Concern for the relation of the global and the local
flows into the second challenge for preaching the Gospel in the
immediate future, namely, how to relate to an irreducible plurality
as a legitimate part of our world, without forcing it into monistic
categories. Multicultural and multireligious realities are not going
to disappear from our world. We do not want to succumb to a facile
kind of postmodernism which is in effect simply another manifestation
of indifferentism. Our commitments are real and not to be surrendered.
But can we live with otherness and difference in integrity without
succumbing to violence ? Can we find a way to articulate otherness
and difference theologically which can lay the groundwork for Christians
living in constructive harmony with their neighbors ? In a concrete
way, this is the challenge of Christianity as it looks toward Asia
today. Calls for the evangelization of Asia necessarily entail,
it seems to me, a profound new evangelization of the West and other
non-Asian parts of the world looking toward the world's largest,
most populous, and most variegated continent. Here all the transnational
religions of our current world were born ; here they have had centuries
of experience in trying to live together, however tenuously. The
offense some Asians have taken at Christian language of evangelization
cannot simply be considered the scandal of the cross ; it is a profound
invitation to examine our own hearts as Christians.

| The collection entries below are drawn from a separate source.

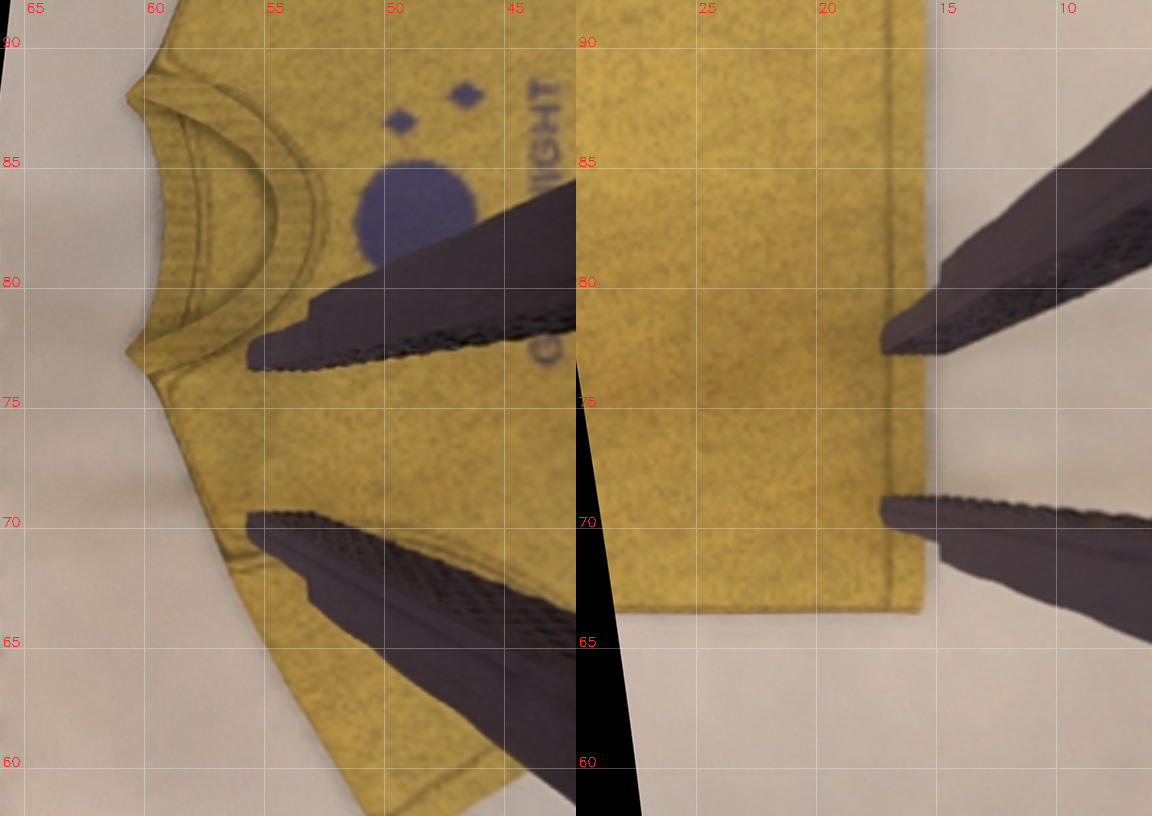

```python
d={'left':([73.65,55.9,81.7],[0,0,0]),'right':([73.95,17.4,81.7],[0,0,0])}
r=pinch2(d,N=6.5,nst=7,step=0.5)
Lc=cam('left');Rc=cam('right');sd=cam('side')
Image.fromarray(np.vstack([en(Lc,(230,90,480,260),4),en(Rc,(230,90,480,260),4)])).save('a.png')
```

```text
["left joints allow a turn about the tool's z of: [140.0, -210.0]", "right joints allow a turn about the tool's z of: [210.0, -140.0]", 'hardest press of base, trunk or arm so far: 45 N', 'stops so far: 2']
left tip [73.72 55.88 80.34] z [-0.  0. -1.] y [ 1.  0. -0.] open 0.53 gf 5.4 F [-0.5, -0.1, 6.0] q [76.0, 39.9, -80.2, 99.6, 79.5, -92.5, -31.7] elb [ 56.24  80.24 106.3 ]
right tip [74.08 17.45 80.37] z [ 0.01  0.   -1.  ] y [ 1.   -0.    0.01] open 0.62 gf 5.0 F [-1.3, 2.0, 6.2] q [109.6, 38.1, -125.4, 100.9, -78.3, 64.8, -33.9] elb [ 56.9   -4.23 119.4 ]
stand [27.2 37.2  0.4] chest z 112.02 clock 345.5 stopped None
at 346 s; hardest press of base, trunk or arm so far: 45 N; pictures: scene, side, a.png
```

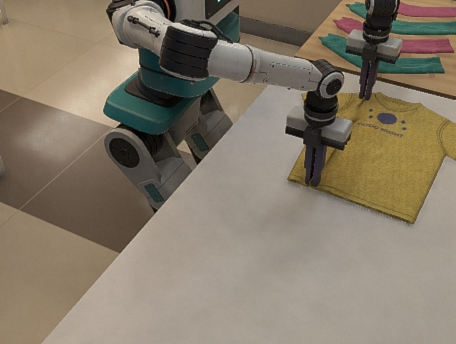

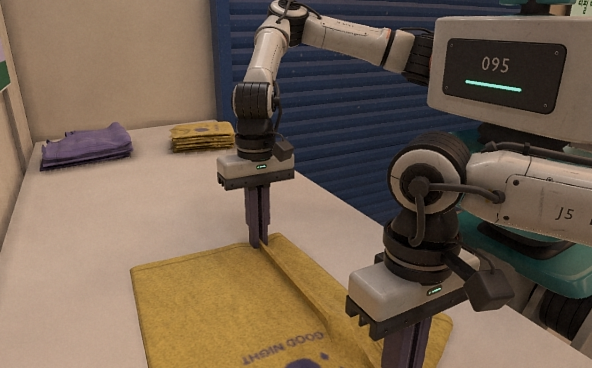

One place to begin that examination is how we ourselves
deal with the confluence of the premodern, the modern, and the postmodern
in our own midst. Some of us struggle to create the social space
whereby premodern cultures might be able to maintain some measure
of autonomy as the waves of modernization wash over them. Others
see the unfinished agenda of modernity as offering the sought-for
utopia which has been derailed by neoliberal capitalist forces.
And a whole new generation has been shaped by the variegated forms
of postmodernity as their lens upon our future. These pluralities
are not something outside ourselves against which we form our identities.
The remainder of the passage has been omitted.